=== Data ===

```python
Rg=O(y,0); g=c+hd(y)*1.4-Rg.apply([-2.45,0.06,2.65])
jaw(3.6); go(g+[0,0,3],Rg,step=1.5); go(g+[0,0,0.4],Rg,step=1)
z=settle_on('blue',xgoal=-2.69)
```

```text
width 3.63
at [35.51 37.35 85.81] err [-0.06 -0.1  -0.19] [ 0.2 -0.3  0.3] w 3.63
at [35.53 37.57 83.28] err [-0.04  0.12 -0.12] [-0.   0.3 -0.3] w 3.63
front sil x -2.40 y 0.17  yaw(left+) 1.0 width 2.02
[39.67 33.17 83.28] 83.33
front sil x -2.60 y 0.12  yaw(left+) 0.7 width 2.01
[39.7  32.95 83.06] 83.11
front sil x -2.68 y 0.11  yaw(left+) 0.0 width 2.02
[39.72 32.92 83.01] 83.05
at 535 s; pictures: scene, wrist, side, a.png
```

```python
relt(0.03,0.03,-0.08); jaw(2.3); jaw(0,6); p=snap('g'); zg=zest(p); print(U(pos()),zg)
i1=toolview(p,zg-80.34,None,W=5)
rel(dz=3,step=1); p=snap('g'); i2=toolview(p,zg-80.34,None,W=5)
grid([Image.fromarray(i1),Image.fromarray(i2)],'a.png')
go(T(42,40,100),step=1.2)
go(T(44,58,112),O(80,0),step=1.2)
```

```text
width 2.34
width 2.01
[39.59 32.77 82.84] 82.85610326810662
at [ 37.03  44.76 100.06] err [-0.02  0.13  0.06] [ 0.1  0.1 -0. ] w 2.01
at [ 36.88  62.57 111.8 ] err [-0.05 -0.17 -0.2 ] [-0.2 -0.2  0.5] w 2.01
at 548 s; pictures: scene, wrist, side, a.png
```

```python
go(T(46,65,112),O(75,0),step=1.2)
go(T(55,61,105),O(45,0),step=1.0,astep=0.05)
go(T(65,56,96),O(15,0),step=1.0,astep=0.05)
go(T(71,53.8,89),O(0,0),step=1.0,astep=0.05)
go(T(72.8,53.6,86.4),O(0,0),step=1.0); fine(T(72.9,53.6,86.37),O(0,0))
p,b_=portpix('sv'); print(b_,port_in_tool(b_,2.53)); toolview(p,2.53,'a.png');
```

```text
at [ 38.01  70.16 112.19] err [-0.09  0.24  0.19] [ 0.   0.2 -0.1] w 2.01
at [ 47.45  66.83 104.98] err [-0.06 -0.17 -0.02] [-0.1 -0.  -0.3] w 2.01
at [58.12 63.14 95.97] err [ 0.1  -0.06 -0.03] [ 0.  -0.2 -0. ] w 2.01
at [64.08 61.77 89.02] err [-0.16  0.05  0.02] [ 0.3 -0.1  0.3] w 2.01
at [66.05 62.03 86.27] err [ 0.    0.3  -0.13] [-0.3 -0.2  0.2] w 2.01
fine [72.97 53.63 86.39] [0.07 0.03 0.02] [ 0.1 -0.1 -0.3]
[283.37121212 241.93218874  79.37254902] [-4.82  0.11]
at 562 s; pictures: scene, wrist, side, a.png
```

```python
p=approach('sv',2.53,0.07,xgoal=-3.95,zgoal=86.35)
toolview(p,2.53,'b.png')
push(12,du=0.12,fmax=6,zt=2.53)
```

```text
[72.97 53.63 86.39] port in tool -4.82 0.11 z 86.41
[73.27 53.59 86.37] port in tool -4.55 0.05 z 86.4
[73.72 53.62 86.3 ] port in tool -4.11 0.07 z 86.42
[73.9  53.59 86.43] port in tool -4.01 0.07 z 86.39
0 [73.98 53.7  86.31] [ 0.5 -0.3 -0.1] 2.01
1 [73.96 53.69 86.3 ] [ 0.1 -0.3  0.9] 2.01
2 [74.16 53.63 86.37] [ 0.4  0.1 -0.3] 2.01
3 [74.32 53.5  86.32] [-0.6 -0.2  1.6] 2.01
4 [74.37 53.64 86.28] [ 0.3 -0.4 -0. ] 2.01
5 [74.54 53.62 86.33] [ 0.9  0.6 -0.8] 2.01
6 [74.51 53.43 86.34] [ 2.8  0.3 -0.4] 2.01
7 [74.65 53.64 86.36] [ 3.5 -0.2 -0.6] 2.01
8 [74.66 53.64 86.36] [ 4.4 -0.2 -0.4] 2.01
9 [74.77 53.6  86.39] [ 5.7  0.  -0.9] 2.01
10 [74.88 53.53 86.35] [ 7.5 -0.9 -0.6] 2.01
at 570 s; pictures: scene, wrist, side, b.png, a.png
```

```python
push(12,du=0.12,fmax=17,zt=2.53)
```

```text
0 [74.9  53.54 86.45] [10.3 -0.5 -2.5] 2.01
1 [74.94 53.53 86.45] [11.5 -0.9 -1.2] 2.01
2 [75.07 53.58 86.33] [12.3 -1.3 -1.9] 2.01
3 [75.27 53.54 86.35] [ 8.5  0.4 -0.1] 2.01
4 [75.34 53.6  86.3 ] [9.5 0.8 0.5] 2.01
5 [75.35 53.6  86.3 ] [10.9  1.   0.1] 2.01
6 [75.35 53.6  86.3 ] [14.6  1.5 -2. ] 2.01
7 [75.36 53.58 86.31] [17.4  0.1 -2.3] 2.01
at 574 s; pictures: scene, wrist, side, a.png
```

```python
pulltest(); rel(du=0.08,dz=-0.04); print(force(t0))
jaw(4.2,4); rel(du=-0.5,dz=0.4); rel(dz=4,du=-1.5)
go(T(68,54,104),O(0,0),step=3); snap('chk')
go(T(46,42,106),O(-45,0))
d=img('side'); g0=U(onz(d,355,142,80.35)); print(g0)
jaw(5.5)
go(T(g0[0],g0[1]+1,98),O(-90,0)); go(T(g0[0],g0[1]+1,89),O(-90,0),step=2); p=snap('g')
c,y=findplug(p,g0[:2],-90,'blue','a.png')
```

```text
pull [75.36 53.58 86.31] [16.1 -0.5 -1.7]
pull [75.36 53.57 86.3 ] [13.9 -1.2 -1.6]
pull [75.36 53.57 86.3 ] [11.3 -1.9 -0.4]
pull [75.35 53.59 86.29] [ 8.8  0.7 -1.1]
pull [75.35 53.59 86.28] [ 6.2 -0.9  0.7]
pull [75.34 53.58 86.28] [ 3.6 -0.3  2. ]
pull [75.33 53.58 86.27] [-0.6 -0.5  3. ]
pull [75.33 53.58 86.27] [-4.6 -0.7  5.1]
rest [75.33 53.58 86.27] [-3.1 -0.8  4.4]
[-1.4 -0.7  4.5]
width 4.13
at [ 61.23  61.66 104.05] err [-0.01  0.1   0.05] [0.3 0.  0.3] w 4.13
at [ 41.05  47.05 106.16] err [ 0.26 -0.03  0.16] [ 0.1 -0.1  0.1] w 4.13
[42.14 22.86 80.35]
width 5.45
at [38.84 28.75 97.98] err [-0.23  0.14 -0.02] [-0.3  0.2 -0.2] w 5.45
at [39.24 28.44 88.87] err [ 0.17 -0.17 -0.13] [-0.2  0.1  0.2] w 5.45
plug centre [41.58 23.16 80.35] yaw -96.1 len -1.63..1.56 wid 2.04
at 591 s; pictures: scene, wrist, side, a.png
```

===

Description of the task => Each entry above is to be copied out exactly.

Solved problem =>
```python
Rg=O(y,0); g=c+hd(y)*1.4-Rg.apply([-2.45,0.06,2.65])
jaw(3.6); go(g+[0,0,3],Rg,step=1.5); go(g+[0,0,0.4],Rg,step=1)
z=settle_on('blue',xgoal=-2.69)
```

```text
width 3.63
at [35.51 37.35 85.81] err [-0.06 -0.1  -0.19] [ 0.2 -0.3  0.3] w 3.63
at [35.53 37.57 83.28] err [-0.04  0.12 -0.12] [-0.   0.3 -0.3] w 3.63
front sil x -2.40 y 0.17  yaw(left+) 1.0 width 2.02
[39.67 33.17 83.28] 83.33
front sil x -2.60 y 0.12  yaw(left+) 0.7 width 2.01
[39.7  32.95 83.06] 83.11
front sil x -2.68 y 0.11  yaw(left+) 0.0 width 2.02
[39.72 32.92 83.01] 83.05
at 535 s; pictures: scene, wrist, side, a.png
```

```python
relt(0.03,0.03,-0.08); jaw(2.3); jaw(0,6); p=snap('g'); zg=zest(p); print(U(pos()),zg)
i1=toolview(p,zg-80.34,None,W=5)
rel(dz=3,step=1); p=snap('g'); i2=toolview(p,zg-80.34,None,W=5)
grid([Image.fromarray(i1),Image.fromarray(i2)],'a.png')
go(T(42,40,100),step=1.2)
go(T(44,58,112),O(80,0),step=1.2)
```

```text
width 2.34
width 2.01
[39.59 32.77 82.84] 82.85610326810662
at [ 37.03  44.76 100.06] err [-0.02  0.13  0.06] [ 0.1  0.1 -0. ] w 2.01
at [ 36.88  62.57 111.8 ] err [-0.05 -0.17 -0.2 ] [-0.2 -0.2  0.5] w 2.01
at 548 s; pictures: scene, wrist, side, a.png
```

```python
go(T(46,65,112),O(75,0),step=1.2)
go(T(55,61,105),O(45,0),step=1.0,astep=0.05)
go(T(65,56,96),O(15,0),step=1.0,astep=0.05)
go(T(71,53.8,89),O(0,0),step=1.0,astep=0.05)
go(T(72.8,53.6,86.4),O(0,0),step=1.0); fine(T(72.9,53.6,86.37),O(0,0))
p,b_=portpix('sv'); print(b_,port_in_tool(b_,2.53)); toolview(p,2.53,'a.png');
```

```text
at [ 38.01  70.16 112.19] err [-0.09  0.24  0.19] [ 0.   0.2 -0.1] w 2.01
at [ 47.45  66.83 104.98] err [-0.06 -0.17 -0.02] [-0.1 -0.  -0.3] w 2.01
at [58.12 63.14 95.97] err [ 0.1  -0.06 -0.03] [ 0.  -0.2 -0. ] w 2.01
at [64.08 61.77 89.02] err [-0.16  0.05  0.02] [ 0.3 -0.1  0.3] w 2.01
at [66.05 62.03 86.27] err [ 0.    0.3  -0.13] [-0.3 -0.2  0.2] w 2.01
fine [72.97 53.63 86.39] [0.07 0.03 0.02] [ 0.1 -0.1 -0.3]
[283.37121212 241.93218874  79.37254902] [-4.82  0.11]
at 562 s; pictures: scene, wrist, side, a.png
```

```python
p=approach('sv',2.53,0.07,xgoal=-3.95,zgoal=86.35)
toolview(p,2.53,'b.png')
push(12,du=0.12,fmax=6,zt=2.53)
```

```text
[72.97 53.63 86.39] port in tool -4.82 0.11 z 86.41
[73.27 53.59 86.37] port in tool -4.55 0.05 z 86.4
[73.72 53.62 86.3 ] port in tool -4.11 0.07 z 86.42
[73.9  53.59 86.43] port in tool -4.01 0.07 z 86.39
0 [73.98 53.7  86.31] [ 0.5 -0.3 -0.1] 2.01
1 [73.96 53.69 86.3 ] [ 0.1 -0.3  0.9] 2.01
2 [74.16 53.63 86.37] [ 0.4  0.1 -0.3] 2.01
3 [74.32 53.5  86.32] [-0.6 -0.2  1.6] 2.01
4 [74.37 53.64 86.28] [ 0.3 -0.4 -0. ] 2.01
5 [74.54 53.62 86.33] [ 0.9  0.6 -0.8] 2.01
6 [74.51 53.43 86.34] [ 2.8  0.3 -0.4] 2.01
7 [74.65 53.64 86.36] [ 3.5 -0.2 -0.6] 2.01
8 [74.66 53.64 86.36] [ 4.4 -0.2 -0.4] 2.01
9 [74.77 53.6  86.39] [ 5.7  0.  -0.9] 2.01
10 [74.88 53.53 86.35] [ 7.5 -0.9 -0.6] 2.01
at 570 s; pictures: scene, wrist, side, b.png, a.png
```

```python
push(12,du=0.12,fmax=17,zt=2.53)
```

```text
0 [74.9  53.54 86.45] [10.3 -0.5 -2.5] 2.01
1 [74.94 53.53 86.45] [11.5 -0.9 -1.2] 2.01
2 [75.07 53.58 86.33] [12.3 -1.3 -1.9] 2.01
3 [75.27 53.54 86.35] [ 8.5  0.4 -0.1] 2.01
4 [75.34 53.6  86.3 ] [9.5 0.8 0.5] 2.01
5 [75.35 53.6  86.3 ] [10.9  1.   0.1] 2.01
6 [75.35 53.6  86.3 ] [14.6  1.5 -2. ] 2.01
7 [75.36 53.58 86.31] [17.4  0.1 -2.3] 2.01
at 574 s; pictures: scene, wrist, side, a.png
```

```python
pulltest(); rel(du=0.08,dz=-0.04); print(force(t0))
jaw(4.2,4); rel(du=-0.5,dz=0.4); rel(dz=4,du=-1.5)
go(T(68,54,104),O(0,0),step=3); snap('chk')
go(T(46,42,106),O(-45,0))
d=img('side'); g0=U(onz(d,355,142,80.35)); print(g0)
jaw(5.5)
go(T(g0[0],g0[1]+1,98),O(-90,0)); go(T(g0[0],g0[1]+1,89),O(-90,0),step=2); p=snap('g')
c,y=findplug(p,g0[:2],-90,'blue','a.png')
```

```text
pull [75.36 53.58 86.31] [16.1 -0.5 -1.7]
pull [75.36 53.57 86.3 ] [13.9 -1.2 -1.6]
pull [75.36 53.57 86.3 ] [11.3 -1.9 -0.4]
pull [75.35 53.59 86.29] [ 8.8  0.7 -1.1]
pull [75.35 53.59 86.28] [ 6.2 -0.9  0.7]
pull [75.34 53.58 86.28] [ 3.6 -0.3  2. ]
pull [75.33 53.58 86.27] [-0.6 -0.5  3. ]
pull [75.33 53.58 86.27] [-4.6 -0.7  5.1]
rest [75.33 53.58 86.27] [-3.1 -0.8  4.4]
[-1.4 -0.7  4.5]
width 4.13
at [ 61.23  61.66 104.05] err [-0.01  0.1   0.05] [0.3 0.  0.3] w 4.13
at [ 41.05  47.05 106.16] err [ 0.26 -0.03  0.16] [ 0.1 -0.1  0.1] w 4.13
[42.14 22.86 80.35]
width 5.45
at [38.84 28.75 97.98] err [-0.23  0.14 -0.02] [-0.3  0.2 -0.2] w 5.45
at [39.24 28.44 88.87] err [ 0.17 -0.17 -0.13] [-0.2  0.1  0.2] w 5.45
plug centre [41.58 23.16 80.35] yaw -96.1 len -1.63..1.56 wid 2.04
at 591 s; pictures: scene, wrist, side, a.png
```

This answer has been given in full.